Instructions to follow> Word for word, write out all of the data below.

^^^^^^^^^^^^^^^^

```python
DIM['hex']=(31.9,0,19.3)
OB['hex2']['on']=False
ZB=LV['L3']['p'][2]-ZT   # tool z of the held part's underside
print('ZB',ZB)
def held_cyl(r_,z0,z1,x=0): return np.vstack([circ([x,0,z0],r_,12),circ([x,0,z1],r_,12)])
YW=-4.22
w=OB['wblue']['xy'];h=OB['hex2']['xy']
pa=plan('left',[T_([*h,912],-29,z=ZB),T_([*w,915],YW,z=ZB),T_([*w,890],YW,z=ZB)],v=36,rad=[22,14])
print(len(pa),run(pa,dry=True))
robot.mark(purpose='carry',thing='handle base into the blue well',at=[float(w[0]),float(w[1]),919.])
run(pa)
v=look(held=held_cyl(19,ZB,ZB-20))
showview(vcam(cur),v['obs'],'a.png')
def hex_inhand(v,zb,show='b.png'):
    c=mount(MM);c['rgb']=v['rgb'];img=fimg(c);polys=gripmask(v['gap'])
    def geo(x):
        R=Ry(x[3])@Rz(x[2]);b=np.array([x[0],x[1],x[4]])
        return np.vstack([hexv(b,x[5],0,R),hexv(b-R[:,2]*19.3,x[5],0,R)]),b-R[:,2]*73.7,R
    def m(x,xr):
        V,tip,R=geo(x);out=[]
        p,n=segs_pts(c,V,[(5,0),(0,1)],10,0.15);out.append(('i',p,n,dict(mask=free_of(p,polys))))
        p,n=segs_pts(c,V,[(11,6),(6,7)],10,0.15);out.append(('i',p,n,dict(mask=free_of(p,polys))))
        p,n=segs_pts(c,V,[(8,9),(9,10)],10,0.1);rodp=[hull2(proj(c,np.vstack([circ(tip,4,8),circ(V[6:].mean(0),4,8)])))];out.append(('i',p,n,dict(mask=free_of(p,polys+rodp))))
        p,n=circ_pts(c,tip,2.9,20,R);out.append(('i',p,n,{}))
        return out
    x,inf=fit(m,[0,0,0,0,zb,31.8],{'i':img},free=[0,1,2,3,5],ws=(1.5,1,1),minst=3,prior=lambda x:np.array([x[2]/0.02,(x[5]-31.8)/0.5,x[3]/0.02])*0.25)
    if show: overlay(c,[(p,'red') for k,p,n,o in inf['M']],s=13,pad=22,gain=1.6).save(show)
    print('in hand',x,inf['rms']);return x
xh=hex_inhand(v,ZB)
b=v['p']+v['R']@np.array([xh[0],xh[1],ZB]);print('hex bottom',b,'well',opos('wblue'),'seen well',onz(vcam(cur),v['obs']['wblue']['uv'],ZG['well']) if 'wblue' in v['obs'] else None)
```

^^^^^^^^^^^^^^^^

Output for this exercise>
```python
DIM['hex']=(31.9,0,19.3)
OB['hex2']['on']=False
ZB=LV['L3']['p'][2]-ZT   # tool z of the held part's underside
print('ZB',ZB)
def held_cyl(r_,z0,z1,x=0): return np.vstack([circ([x,0,z0],r_,12),circ([x,0,z1],r_,12)])
YW=-4.22
w=OB['wblue']['xy'];h=OB['hex2']['xy']
pa=plan('left',[T_([*h,912],-29,z=ZB),T_([*w,915],YW,z=ZB),T_([*w,890],YW,z=ZB)],v=36,rad=[22,14])
print(len(pa),run(pa,dry=True))
robot.mark(purpose='carry',thing='handle base into the blue well',at=[float(w[0]),float(w[1]),919.])
run(pa)
v=look(held=held_cyl(19,ZB,ZB-20))
showview(vcam(cur),v['obs'],'a.png')
def hex_inhand(v,zb,show='b.png'):
    c=mount(MM);c['rgb']=v['rgb'];img=fimg(c);polys=gripmask(v['gap'])
    def geo(x):
        R=Ry(x[3])@Rz(x[2]);b=np.array([x[0],x[1],x[4]])
        return np.vstack([hexv(b,x[5],0,R),hexv(b-R[:,2]*19.3,x[5],0,R)]),b-R[:,2]*73.7,R
    def m(x,xr):
        V,tip,R=geo(x);out=[]
        p,n=segs_pts(c,V,[(5,0),(0,1)],10,0.15);out.append(('i',p,n,dict(mask=free_of(p,polys))))
        p,n=segs_pts(c,V,[(11,6),(6,7)],10,0.15);out.append(('i',p,n,dict(mask=free_of(p,polys))))
        p,n=segs_pts(c,V,[(8,9),(9,10)],10,0.1);rodp=[hull2(proj(c,np.vstack([circ(tip,4,8),circ(V[6:].mean(0),4,8)])))];out.append(('i',p,n,dict(mask=free_of(p,polys+rodp))))
        p,n=circ_pts(c,tip,2.9,20,R);out.append(('i',p,n,{}))
        return out
    x,inf=fit(m,[0,0,0,0,zb,31.8],{'i':img},free=[0,1,2,3,5],ws=(1.5,1,1),minst=3,prior=lambda x:np.array([x[2]/0.02,(x[5]-31.8)/0.5,x[3]/0.02])*0.25)
    if show: overlay(c,[(p,'red') for k,p,n,o in inf['M']],s=13,pad=22,gain=1.6).save(show)
    print('in hand',x,inf['rms']);return x
xh=hex_inhand(v,ZB)
b=v['p']+v['R']@np.array([xh[0],xh[1],ZB]);print('hex bottom',b,'well',opos('wblue'),'seen well',onz(vcam(cur),v['obs']['wblue']['uv'],ZG['well']) if 'wblue' in v['obs'] else None)
```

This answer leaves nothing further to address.